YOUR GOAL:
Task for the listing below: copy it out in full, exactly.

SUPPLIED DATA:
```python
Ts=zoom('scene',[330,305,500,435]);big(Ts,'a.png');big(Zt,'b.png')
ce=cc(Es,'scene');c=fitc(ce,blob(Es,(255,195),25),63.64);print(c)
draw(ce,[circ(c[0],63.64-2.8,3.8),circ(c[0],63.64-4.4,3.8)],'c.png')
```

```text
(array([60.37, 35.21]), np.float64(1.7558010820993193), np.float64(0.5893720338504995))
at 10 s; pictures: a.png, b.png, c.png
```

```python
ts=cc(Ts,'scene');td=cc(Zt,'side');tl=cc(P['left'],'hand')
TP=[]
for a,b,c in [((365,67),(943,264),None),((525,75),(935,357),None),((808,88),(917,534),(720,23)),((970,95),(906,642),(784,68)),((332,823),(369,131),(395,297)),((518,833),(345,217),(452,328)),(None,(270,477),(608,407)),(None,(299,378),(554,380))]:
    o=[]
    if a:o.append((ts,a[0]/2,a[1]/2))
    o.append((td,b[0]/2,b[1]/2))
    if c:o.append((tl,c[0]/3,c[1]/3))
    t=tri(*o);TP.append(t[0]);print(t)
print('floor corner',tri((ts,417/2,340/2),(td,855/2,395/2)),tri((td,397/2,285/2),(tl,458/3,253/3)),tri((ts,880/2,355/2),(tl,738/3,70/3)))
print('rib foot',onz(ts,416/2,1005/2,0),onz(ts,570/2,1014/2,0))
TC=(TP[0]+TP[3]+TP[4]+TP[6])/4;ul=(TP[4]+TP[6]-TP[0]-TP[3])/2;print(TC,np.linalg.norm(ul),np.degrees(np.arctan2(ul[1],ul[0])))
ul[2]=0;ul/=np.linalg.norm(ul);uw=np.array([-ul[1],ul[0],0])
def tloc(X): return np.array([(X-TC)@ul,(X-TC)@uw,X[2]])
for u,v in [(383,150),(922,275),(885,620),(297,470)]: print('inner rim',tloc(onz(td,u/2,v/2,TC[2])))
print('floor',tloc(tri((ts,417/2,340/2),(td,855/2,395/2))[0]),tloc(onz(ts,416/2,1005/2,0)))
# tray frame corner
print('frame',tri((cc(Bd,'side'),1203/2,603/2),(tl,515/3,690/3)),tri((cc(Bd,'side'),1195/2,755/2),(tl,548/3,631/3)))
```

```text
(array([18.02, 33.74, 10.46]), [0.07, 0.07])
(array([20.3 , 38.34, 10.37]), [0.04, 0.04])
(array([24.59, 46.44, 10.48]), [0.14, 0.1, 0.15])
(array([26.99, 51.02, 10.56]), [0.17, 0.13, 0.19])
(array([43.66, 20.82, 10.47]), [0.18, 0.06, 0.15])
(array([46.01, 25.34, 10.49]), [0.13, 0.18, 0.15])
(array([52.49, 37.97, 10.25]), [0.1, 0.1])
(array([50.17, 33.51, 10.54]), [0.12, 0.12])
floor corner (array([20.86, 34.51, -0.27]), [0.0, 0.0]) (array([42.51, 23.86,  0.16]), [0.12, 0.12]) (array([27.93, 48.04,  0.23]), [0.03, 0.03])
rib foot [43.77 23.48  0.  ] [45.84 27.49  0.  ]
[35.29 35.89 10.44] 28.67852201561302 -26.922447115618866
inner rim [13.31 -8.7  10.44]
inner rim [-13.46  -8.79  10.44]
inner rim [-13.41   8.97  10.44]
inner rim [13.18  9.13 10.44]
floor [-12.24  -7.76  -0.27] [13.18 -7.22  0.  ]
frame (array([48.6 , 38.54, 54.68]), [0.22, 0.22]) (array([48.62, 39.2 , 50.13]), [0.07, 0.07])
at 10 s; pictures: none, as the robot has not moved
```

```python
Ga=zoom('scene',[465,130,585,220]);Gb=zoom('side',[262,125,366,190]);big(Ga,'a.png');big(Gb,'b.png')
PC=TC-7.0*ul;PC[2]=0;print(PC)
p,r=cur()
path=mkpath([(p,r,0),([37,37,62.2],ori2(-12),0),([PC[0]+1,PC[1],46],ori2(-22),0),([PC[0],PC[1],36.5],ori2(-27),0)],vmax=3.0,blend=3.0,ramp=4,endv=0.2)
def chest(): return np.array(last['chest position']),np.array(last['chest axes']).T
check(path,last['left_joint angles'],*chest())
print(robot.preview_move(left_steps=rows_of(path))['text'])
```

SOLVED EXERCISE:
```python
Ts=zoom('scene',[330,305,500,435]);big(Ts,'a.png');big(Zt,'b.png')
ce=cc(Es,'scene');c=fitc(ce,blob(Es,(255,195),25),63.64);print(c)
draw(ce,[circ(c[0],63.64-2.8,3.8),circ(c[0],63.64-4.4,3.8)],'c.png')
```

```text
(array([60.37, 35.21]), np.float64(1.7558010820993193), np.float64(0.5893720338504995))
at 10 s; pictures: a.png, b.png, c.png
```

```python
ts=cc(Ts,'scene');td=cc(Zt,'side');tl=cc(P['left'],'hand')
TP=[]
for a,b,c in [((365,67),(943,264),None),((525,75),(935,357),None),((808,88),(917,534),(720,23)),((970,95),(906,642),(784,68)),((332,823),(369,131),(395,297)),((518,833),(345,217),(452,328)),(None,(270,477),(608,407)),(None,(299,378),(554,380))]:
    o=[]
    if a:o.append((ts,a[0]/2,a[1]/2))
    o.append((td,b[0]/2,b[1]/2))
    if c:o.append((tl,c[0]/3,c[1]/3))
    t=tri(*o);TP.append(t[0]);print(t)
print('floor corner',tri((ts,417/2,340/2),(td,855/2,395/2)),tri((td,397/2,285/2),(tl,458/3,253/3)),tri((ts,880/2,355/2),(tl,738/3,70/3)))
print('rib foot',onz(ts,416/2,1005/2,0),onz(ts,570/2,1014/2,0))
TC=(TP[0]+TP[3]+TP[4]+TP[6])/4;ul=(TP[4]+TP[6]-TP[0]-TP[3])/2;print(TC,np.linalg.norm(ul),np.degrees(np.arctan2(ul[1],ul[0])))
ul[2]=0;ul/=np.linalg.norm(ul);uw=np.array([-ul[1],ul[0],0])
def tloc(X): return np.array([(X-TC)@ul,(X-TC)@uw,X[2]])
for u,v in [(383,150),(922,275),(885,620),(297,470)]: print('inner rim',tloc(onz(td,u/2,v/2,TC[2])))
print('floor',tloc(tri((ts,417/2,340/2),(td,855/2,395/2))[0]),tloc(onz(ts,416/2,1005/2,0)))
# tray frame corner
print('frame',tri((cc(Bd,'side'),1203/2,603/2),(tl,515/3,690/3)),tri((cc(Bd,'side'),1195/2,755/2),(tl,548/3,631/3)))
```

```text
(array([18.02, 33.74, 10.46]), [0.07, 0.07])
(array([20.3 , 38.34, 10.37]), [0.04, 0.04])
(array([24.59, 46.44, 10.48]), [0.14, 0.1, 0.15])
(array([26.99, 51.02, 10.56]), [0.17, 0.13, 0.19])
(array([43.66, 20.82, 10.47]), [0.18, 0.06, 0.15])
(array([46.01, 25.34, 10.49]), [0.13, 0.18, 0.15])
(array([52.49, 37.97, 10.25]), [0.1, 0.1])
(array([50.17, 33.51, 10.54]), [0.12, 0.12])
floor corner (array([20.86, 34.51, -0.27]), [0.0, 0.0]) (array([42.51, 23.86,  0.16]), [0.12, 0.12]) (array([27.93, 48.04,  0.23]), [0.03, 0.03])
rib foot [43.77 23.48  0.  ] [45.84 27.49  0.  ]
[35.29 35.89 10.44] 28.67852201561302 -26.922447115618866
inner rim [13.31 -8.7  10.44]
inner rim [-13.46  -8.79  10.44]
inner rim [-13.41   8.97  10.44]
inner rim [13.18  9.13 10.44]
floor [-12.24  -7.76  -0.27] [13.18 -7.22  0.  ]
frame (array([48.6 , 38.54, 54.68]), [0.22, 0.22]) (array([48.62, 39.2 , 50.13]), [0.07, 0.07])
at 10 s; pictures: none, as the robot has not moved
```

```python
Ga=zoom('scene',[465,130,585,220]);Gb=zoom('side',[262,125,366,190]);big(Ga,'a.png');big(Gb,'b.png')
PC=TC-7.0*ul;PC[2]=0;print(PC)
p,r=cur()
path=mkpath([(p,r,0),([37,37,62.2],ori2(-12),0),([PC[0]+1,PC[1],46],ori2(-22),0),([PC[0],PC[1],36.5],ori2(-27),0)],vmax=3.0,blend=3.0,ramp=4,endv=0.2)
def chest(): return np.array(last['chest position']),np.array(last['chest axes']).T
check(path,last['left_joint angles'],*chest())
print(robot.preview_move(left_steps=rows_of(path))['text'])
```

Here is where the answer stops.